Mittlerweile ist die Frage, ob ein Spital oder eine Klinik wirklich einen Social-Media-Auftritt braucht, obsolet. Doch Profile aufsetzen, ab und zu einen Beitrag veröffentlichen, oder mit Social Media Erfolg haben sind zwei verschiedene Dinge.

Was gilt es für Spitäler und Kommunikationsverantwortliche zu beachten, damit nicht nach einem Jahr die grosse Frustration einsetzt?

Entscheidend sind dazu nicht (nur) das Budget oder die personellen Ressourcen, sondern eine smarte Strategie.
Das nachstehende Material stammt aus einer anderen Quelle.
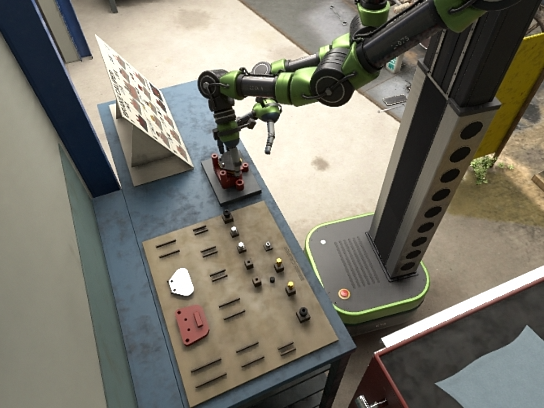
Folgend die wichtigsten Punkte dazu:

1. Ziele, Themen, Zielgruppen und Kanäle

Für eine erfolgreiche Social-Media-Präsenz ist eine klare und stringente Zielsetzung das Wichtigste überhaupt. Sie stellt die Basis für alle weiteren Massnahmen dar und muss Teil der übergeordneten Kommunikationsstrategie sein.

Welche Ziele will das Spital mit einem Social-Media-Auftritt erreichen? Soll die Institution stärker in der Öffentlichkeit wahrgenommen werden? Sollen mehr potenzielle Patienten im geographischen Umkreis erreicht werden? Oder eine bestimmte, vielleicht neu eröffnete Abteilung oder Klinik bekannt gemacht werden? Soll Social Media in die Zuweiserkommunikation miteinbezogen werden? Wie kann Social Media zur Kommunikation über das Elektronische Patientendossier (EPD) genutzt werden?
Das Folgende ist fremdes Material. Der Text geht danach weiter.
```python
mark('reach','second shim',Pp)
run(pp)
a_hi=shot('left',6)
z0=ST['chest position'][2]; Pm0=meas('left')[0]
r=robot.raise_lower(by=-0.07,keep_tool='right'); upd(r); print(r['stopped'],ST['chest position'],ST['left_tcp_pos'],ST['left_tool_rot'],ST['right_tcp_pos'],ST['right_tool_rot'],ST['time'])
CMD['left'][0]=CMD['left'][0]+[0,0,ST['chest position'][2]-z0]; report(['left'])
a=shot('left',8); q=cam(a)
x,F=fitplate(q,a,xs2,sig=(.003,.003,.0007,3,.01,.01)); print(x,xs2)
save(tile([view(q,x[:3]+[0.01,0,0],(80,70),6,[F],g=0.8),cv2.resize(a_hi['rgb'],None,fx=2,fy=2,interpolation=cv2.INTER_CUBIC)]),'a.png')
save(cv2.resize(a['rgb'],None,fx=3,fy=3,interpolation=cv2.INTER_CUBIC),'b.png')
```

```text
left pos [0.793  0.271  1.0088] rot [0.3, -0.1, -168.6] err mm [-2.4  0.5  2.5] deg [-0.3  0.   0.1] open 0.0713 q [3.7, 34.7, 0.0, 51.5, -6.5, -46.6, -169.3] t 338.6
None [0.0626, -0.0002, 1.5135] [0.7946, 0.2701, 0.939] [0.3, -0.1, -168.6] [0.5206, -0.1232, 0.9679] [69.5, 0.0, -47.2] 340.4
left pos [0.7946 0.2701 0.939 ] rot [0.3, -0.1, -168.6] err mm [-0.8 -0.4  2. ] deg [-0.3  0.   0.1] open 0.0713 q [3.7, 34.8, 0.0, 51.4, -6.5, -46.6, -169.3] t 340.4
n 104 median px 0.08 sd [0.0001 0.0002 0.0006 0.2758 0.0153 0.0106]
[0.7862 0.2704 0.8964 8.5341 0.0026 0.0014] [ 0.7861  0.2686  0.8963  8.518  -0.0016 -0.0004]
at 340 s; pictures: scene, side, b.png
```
Sind die übergeordneten Ziele definiert, können darauf aufbauend die zu erreichenden Zielgruppen festgelegt werden. Gehören beispielsweise potenzielle Mitarbeitende in der Pflege, die Hausärzte in der Region oder generell die breite Öffentlichkeit dazu?
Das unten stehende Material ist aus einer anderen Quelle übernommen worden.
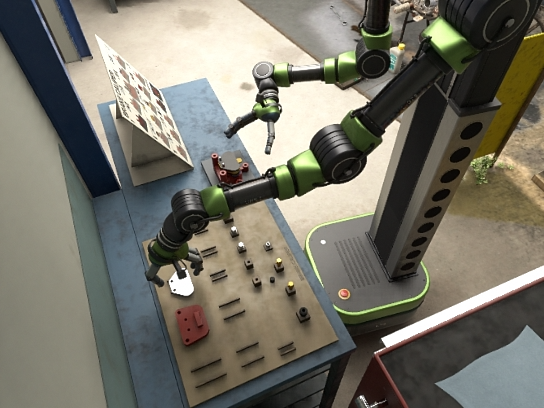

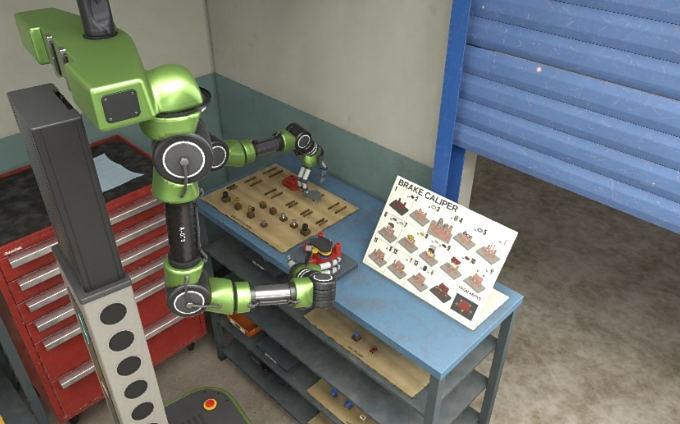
Von den gesetzten Zielen und den dazugehörigen Zielgruppen lassen sich dann die Inhalte und Themen der Beiträge sowie die passenden Social-Media-Kanäle ableiten, auf denen das Spital präsent sein muss.

Ein Beispiel: Als mögliche Zuweiser für eine neueröffnete Nephrologieklinik sollen die entsprechenden Fachärzte und HCPs in der Region auf die Kompetenz des Zentrums aufmerksam gemacht werden. Mit visuellen Eindrücken des davorliegenden Spitalgartens auf Instagram wird dieses Ziel mit hoher Wahrscheinlichkeit nur schwer erreicht.

2. Struktur und Organisation sind die halbe Miete

Redaktionssitzung

Kaum eine Organisation hat bereits intern so viele Stakeholder wie ein Spital: Ärzte, Pflege, die Verwaltung (oder Geschäftsleitung) inkl. Finance, Controlling, Qualitätsmanagement und HR / Ausbildung sowie die weiteren Mitarbeitenden und, je nach Eigentumsverhältnissen und Rechtsform, die Trägerschaft des Spitals. Hinzu kommen die externen Stakeholder: (potenzielle) Patienten, (potenzielle) Mitarbeitende und Talente, die Politik und Versicherer sowie die Medien. Entsprechend ist es sinnvoll, die wichtigsten internen Stakeholder in die Social-Media-Planung mit einzubeziehen, auch um einen regelmässigen Content-Flow sicherzustellen. Es empfiehlt sich, jeweils einen «Ambassador» (und vielleicht eine Stellvertretung) zu definieren.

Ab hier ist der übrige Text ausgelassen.